I was up at 4:30am and took the taxi to the airport to catch a flight to Mandalay. The very name conjures up images of timeless exoticism and tradition, poetry, song, Kipling….and Robbie Williams. The taxi ride from Mandalay airport to town was 12,000 kyat and on the way in through the traffic-choked streets and past grey soulless buildings, I wondered if I’d set myself up to be disappointed by my high expectations. Hotels, as in Yangon, were difficult to find. I tried a couple – to no avail, fully booked. I found a place called Mandalay View Inn – a quaint place set in a little garden off a busy road and near some key sights. Mya, the manager, was very friendly. There was only 1 room left – a Superior – at $78. Fine. I said I’d stay 2 nights, the second in a standard room, with a total price of $160. I was allowed to pay by credit card – a rarity in Myanmar. The credit card payment facilities were not at the Mandalay View, however, they were at the high-end sister hotel a few blocks away – Hotel by the Red Canal – a wonderfully appointed hotel that sat opposite what seemed to be a narrow tricking stream rather than a canal. They even had a pool here, and I was invited over for welcome cocktails by the pool that evening, which was a nice gesture. My credit card worked, surprisingly, so I celebrated by hiring a bicycle from the Red Canal and setting off to Mandalay Palace, a gigantic royal city of old that the British turned into a governor’s residence, to begin a day of sightseeing.
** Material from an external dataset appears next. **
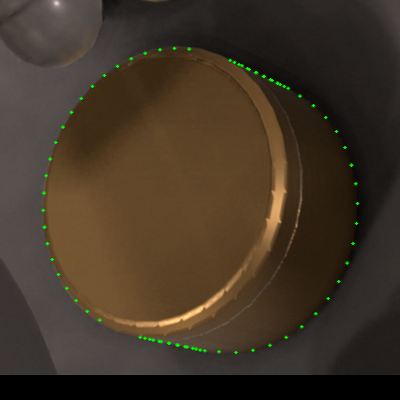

I crossed the moat and entered the grounds via the East Gate, and found myself in the leafy, shady palace grounds, boasting over 40 timber buildings, all reconstructed in 1990, decades after a fire had burned it down during fighting in WWII in 1945. Much of the palace grounds are out of bounds as they are used as an army training camp, but there was still much to explore. It was eerily quiet and the buzz of insects was all I could hear on this sweltering day as I wandered through the maze of buildings and overgrown courtyards. The place seemed neglected, forgotten, seldom visited. There was a spiral watchtower which I climbed to enjoy an ariel view of the grounds, and then I hopped back on the bike and rode away.
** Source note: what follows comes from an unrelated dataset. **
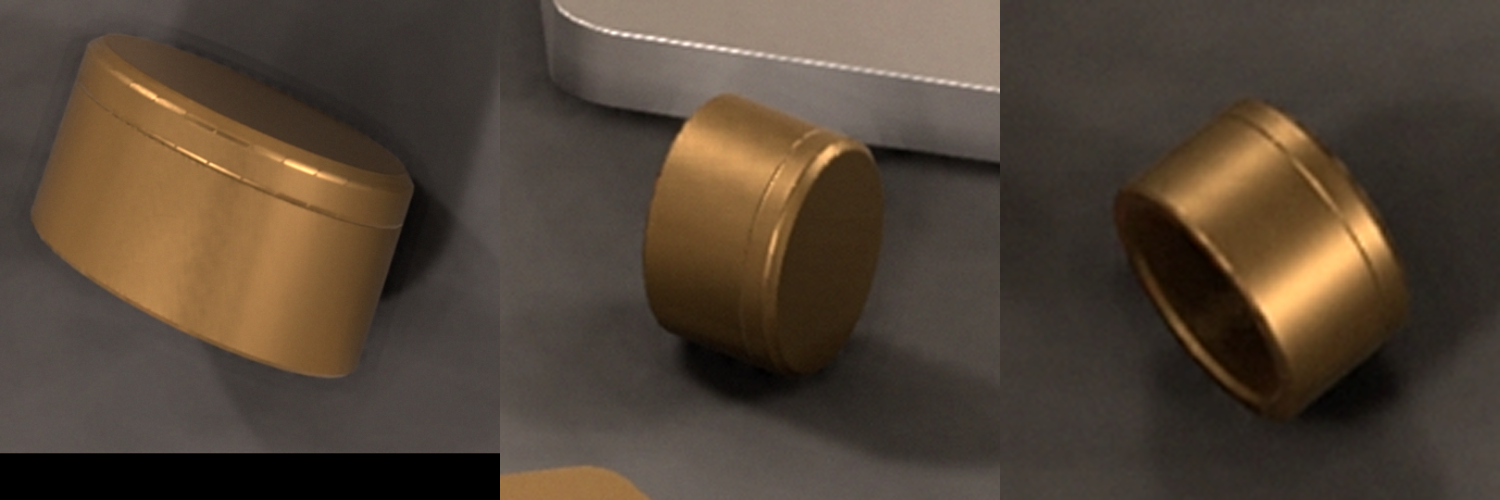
I visited a teak monastery, the Shwenandaw Kyaung, dating back to 1880, which was very impressive both outside and in, with intricately carved panels. Then I pressed on to a Buddhist temple, Atumashi Kyaungdawgyi, a place full of stupa-dotted terraces. As I wandered around I met a few people – a woman whose face was smeared with thanaka – a yellowish white cosmetic paste that also prevents sunburn, a vendor selling crisps with her child, and an old woman here, Kathy, a former English teacher who sits there day after day chatting with tourists. She speaks impeccable English, and is neither beggar nor vendor, but has a bad leg that means she can’t work anymore. She lost her husband many years ago and sits from morning until night, a lonely old woman looking to chat. She has amazing eyes that twinkle with wit and laughter, and I stopped and chatted with her for a while, and she gave me some fruit. When I left I said I’d be back one day, I don’t know why, and she said she’d be in the same place and would never go anywhere else unless the authorities try to move her on. I felt a bit sad leaving Kathy, but she told me that as soon as her leg was better, she’d be looking for work again. Burmese tourists were amazed to see her chatting to me in English, and many stopped and just watched us….meeting such people, talking to them, getting to know a bit about their lives…this is what makes travel so interesting.
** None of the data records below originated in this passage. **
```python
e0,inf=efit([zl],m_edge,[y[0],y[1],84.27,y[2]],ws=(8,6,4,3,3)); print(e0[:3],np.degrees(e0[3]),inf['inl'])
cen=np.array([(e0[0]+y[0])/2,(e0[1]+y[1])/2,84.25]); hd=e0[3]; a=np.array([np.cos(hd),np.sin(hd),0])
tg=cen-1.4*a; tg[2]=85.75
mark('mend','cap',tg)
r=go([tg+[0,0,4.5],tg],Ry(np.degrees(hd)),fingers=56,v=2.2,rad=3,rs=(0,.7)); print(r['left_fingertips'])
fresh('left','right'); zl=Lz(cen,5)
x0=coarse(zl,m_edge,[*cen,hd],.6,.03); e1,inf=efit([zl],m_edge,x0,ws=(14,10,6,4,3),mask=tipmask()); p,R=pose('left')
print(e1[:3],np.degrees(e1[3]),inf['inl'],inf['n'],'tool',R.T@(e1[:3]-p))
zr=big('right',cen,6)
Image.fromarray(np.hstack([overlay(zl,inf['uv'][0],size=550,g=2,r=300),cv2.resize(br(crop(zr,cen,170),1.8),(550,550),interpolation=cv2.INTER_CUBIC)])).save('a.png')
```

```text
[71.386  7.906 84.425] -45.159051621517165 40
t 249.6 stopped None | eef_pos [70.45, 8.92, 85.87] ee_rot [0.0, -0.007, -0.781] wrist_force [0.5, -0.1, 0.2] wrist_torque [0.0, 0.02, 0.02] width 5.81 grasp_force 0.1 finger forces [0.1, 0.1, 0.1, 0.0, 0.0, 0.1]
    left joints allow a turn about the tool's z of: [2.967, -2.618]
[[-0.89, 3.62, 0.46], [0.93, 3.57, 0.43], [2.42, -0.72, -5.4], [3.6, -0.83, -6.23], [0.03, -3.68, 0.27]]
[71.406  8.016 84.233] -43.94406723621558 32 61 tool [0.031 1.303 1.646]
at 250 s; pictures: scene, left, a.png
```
I cycled to the foot of Mandalay Hill and wolfed down some egg-fried rice to give me some energy for the climb to the top of the hill for sunset. The hill is 760ft and you need to climb a covered stairway for 45 minutes. I was at the south of the hill, so started between two giant ‘chinthe’ (guardian lion-dogs). I strode up and made it to the top in 20 minutes. The views from the top were incredible, Mandalay, flat as a pancake, spreading out below. I lingered for a while and then headed down and cycled back to the hotel alongside the moat – clearly a popular spot for young couples and groups of friends to hang out. After a quick shower and change I cycled to Red Canal for a cocktail ‘party’, a tame affair with only two well-dressed older couples present and me, gathered somewhat awkwardly around the swimming pool while the ‘bar girl’ served us drinks of our choice and a band played some traditional music. After a time, the older couples invited me to join them for a chat, and they were all lovely, well-spoken people, who spoke passionately about their travels around South East Asia thus far. I soon left and cycled back down the dark streets and found a beer garden that served Chinese food. A large bottle of Tiger and some special fried rice later, and I was ready for bed. Mandalay had been pleasant, if not what I had imagined, but the people I had met so far had made it memorable.